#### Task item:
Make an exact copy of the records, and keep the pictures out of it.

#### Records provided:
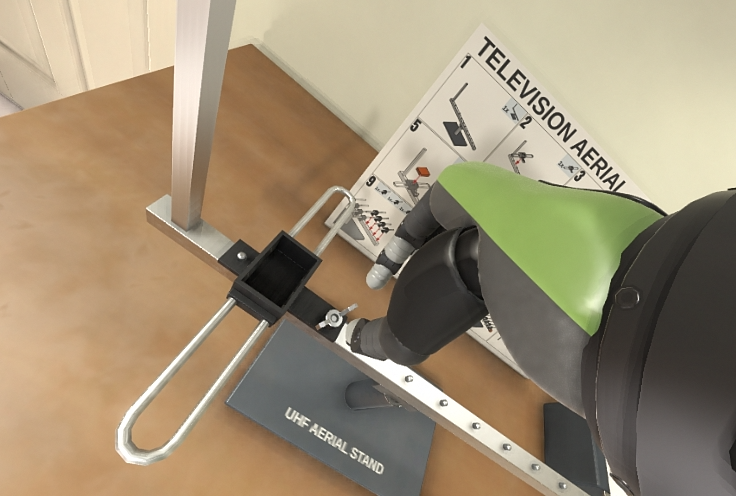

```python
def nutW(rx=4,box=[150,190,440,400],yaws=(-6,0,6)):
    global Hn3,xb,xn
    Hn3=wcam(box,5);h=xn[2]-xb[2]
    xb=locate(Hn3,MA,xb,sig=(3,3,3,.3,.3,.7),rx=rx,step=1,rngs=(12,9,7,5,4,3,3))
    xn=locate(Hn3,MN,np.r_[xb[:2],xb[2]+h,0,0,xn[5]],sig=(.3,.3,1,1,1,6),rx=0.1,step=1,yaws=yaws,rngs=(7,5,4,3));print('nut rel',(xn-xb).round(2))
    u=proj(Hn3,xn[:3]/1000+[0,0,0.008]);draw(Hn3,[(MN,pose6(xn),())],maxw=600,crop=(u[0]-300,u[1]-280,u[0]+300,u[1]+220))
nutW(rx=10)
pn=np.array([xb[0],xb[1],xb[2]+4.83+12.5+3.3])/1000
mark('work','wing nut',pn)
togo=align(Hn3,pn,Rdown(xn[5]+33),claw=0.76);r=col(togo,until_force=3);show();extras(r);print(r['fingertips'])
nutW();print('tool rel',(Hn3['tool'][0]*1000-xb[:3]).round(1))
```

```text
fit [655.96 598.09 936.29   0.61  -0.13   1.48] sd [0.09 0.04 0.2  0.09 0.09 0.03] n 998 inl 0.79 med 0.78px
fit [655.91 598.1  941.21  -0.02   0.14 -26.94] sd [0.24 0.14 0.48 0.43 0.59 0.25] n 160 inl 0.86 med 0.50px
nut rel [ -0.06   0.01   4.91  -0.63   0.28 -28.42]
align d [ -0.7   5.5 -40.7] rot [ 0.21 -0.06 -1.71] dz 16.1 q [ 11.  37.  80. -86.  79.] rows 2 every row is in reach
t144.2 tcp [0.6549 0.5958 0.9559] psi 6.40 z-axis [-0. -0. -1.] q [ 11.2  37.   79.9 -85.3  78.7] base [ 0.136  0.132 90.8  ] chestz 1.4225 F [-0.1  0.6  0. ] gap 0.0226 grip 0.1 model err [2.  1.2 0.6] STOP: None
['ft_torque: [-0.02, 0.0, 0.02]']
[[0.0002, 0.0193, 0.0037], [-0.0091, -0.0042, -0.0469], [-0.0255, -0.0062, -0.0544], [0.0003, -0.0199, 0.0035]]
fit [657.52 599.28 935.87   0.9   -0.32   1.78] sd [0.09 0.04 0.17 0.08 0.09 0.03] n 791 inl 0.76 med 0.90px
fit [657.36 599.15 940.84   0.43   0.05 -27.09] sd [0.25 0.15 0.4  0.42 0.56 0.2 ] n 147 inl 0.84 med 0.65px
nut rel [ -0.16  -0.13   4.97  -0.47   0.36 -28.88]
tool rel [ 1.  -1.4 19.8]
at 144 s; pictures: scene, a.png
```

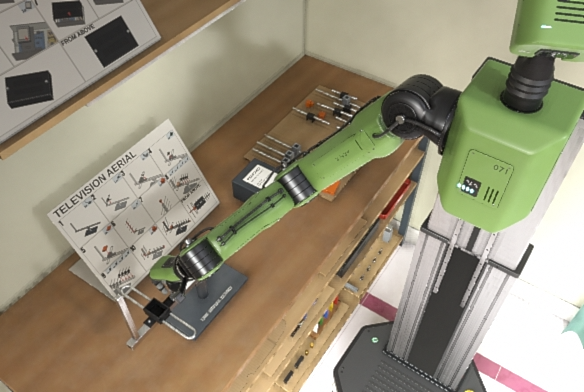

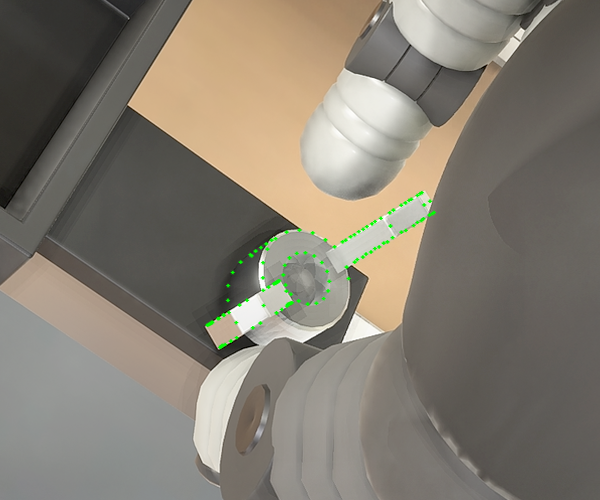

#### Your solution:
```python
def nutW(rx=4,box=[150,190,440,400],yaws=(-6,0,6)):
    global Hn3,xb,xn
    Hn3=wcam(box,5);h=xn[2]-xb[2]
    xb=locate(Hn3,MA,xb,sig=(3,3,3,.3,.3,.7),rx=rx,step=1,rngs=(12,9,7,5,4,3,3))
    xn=locate(Hn3,MN,np.r_[xb[:2],xb[2]+h,0,0,xn[5]],sig=(.3,.3,1,1,1,6),rx=0.1,step=1,yaws=yaws,rngs=(7,5,4,3));print('nut rel',(xn-xb).round(2))
    u=proj(Hn3,xn[:3]/1000+[0,0,0.008]);draw(Hn3,[(MN,pose6(xn),())],maxw=600,crop=(u[0]-300,u[1]-280,u[0]+300,u[1]+220))
nutW(rx=10)
pn=np.array([xb[0],xb[1],xb[2]+4.83+12.5+3.3])/1000
mark('work','wing nut',pn)
togo=align(Hn3,pn,Rdown(xn[5]+33),claw=0.76);r=col(togo,until_force=3);show();extras(r);print(r['fingertips'])
nutW();print('tool rel',(Hn3['tool'][0]*1000-xb[:3]).round(1))
```

```text
fit [655.96 598.09 936.29   0.61  -0.13   1.48] sd [0.09 0.04 0.2  0.09 0.09 0.03] n 998 inl 0.79 med 0.78px
fit [655.91 598.1  941.21  -0.02   0.14 -26.94] sd [0.24 0.14 0.48 0.43 0.59 0.25] n 160 inl 0.86 med 0.50px
nut rel [ -0.06   0.01   4.91  -0.63   0.28 -28.42]
align d [ -0.7   5.5 -40.7] rot [ 0.21 -0.06 -1.71] dz 16.1 q [ 11.  37.  80. -86.  79.] rows 2 every row is in reach
t144.2 tcp [0.6549 0.5958 0.9559] psi 6.40 z-axis [-0. -0. -1.] q [ 11.2  37.   79.9 -85.3  78.7] base [ 0.136  0.132 90.8  ] chestz 1.4225 F [-0.1  0.6  0. ] gap 0.0226 grip 0.1 model err [2.  1.2 0.6] STOP: None
['ft_torque: [-0.02, 0.0, 0.02]']
[[0.0002, 0.0193, 0.0037], [-0.0091, -0.0042, -0.0469], [-0.0255, -0.0062, -0.0544], [0.0003, -0.0199, 0.0035]]
fit [657.52 599.28 935.87   0.9   -0.32   1.78] sd [0.09 0.04 0.17 0.08 0.09 0.03] n 791 inl 0.76 med 0.90px
fit [657.36 599.15 940.84   0.43   0.05 -27.09] sd [0.25 0.15 0.4  0.42 0.56 0.2 ] n 147 inl 0.84 med 0.65px
nut rel [ -0.16  -0.13   4.97  -0.47   0.36 -28.88]
tool rel [ 1.  -1.4 19.8]
at 144 s; pictures: scene, a.png
```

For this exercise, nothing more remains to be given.